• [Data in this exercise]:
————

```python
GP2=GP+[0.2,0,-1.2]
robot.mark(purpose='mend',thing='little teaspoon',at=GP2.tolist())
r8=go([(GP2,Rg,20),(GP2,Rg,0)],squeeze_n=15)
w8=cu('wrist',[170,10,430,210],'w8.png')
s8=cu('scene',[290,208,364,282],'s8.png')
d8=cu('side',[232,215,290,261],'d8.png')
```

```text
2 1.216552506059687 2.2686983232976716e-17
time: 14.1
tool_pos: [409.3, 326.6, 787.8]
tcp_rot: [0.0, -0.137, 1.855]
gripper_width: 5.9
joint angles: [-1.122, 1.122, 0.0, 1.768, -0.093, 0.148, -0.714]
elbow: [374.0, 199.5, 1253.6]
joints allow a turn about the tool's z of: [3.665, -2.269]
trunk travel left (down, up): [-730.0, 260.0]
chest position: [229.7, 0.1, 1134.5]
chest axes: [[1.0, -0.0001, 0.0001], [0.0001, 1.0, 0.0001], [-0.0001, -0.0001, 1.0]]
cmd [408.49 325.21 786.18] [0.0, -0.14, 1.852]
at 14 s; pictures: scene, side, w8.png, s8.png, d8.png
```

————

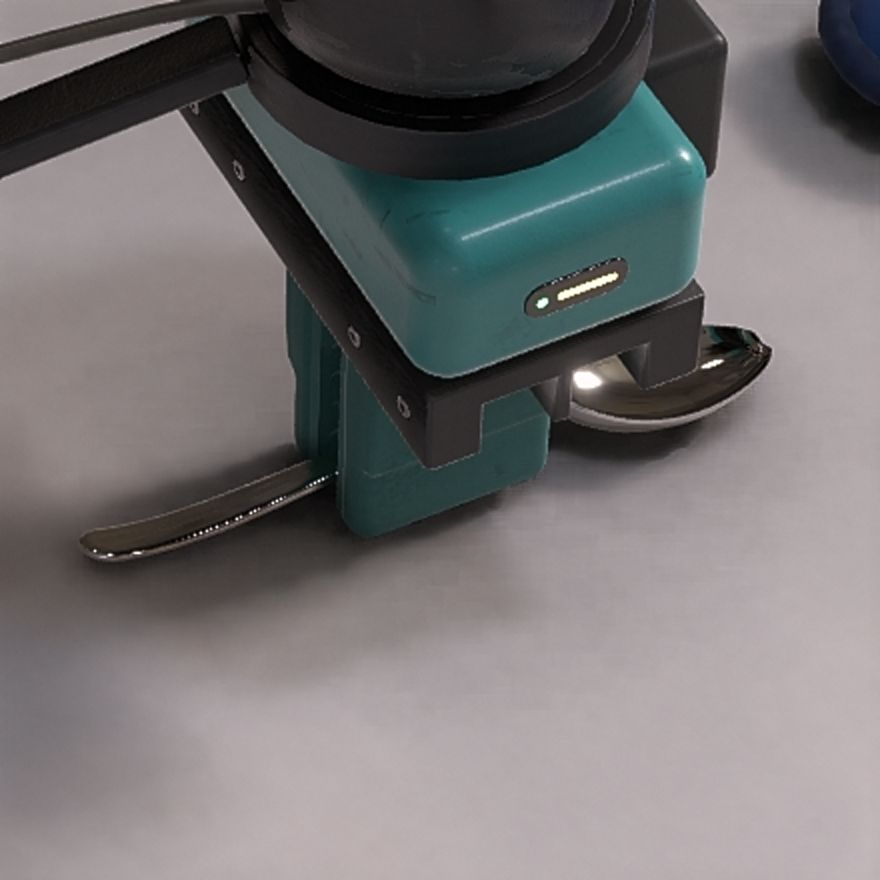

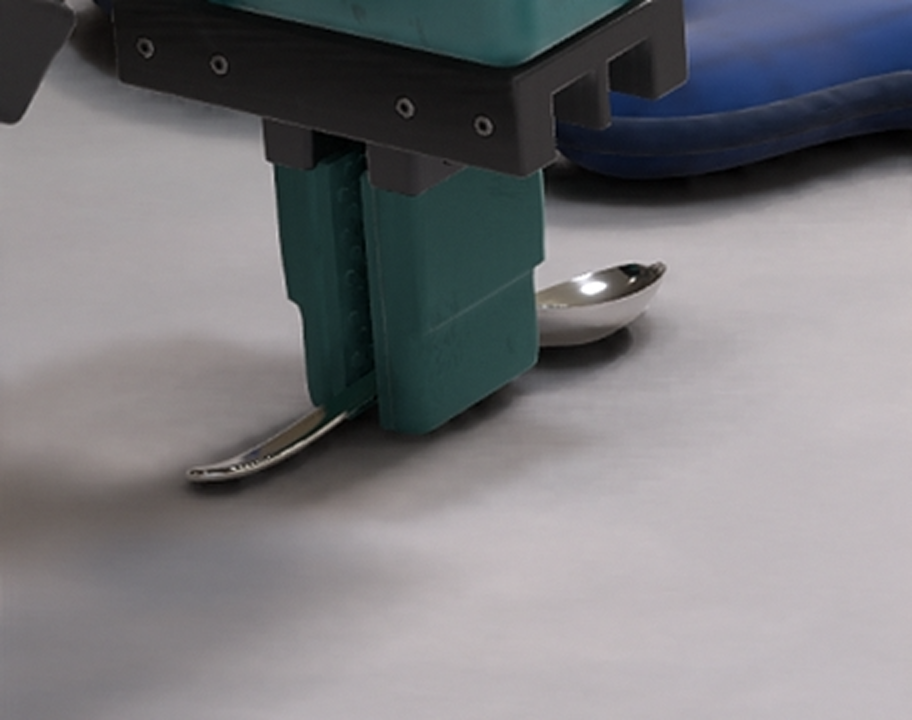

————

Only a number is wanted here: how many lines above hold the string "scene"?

2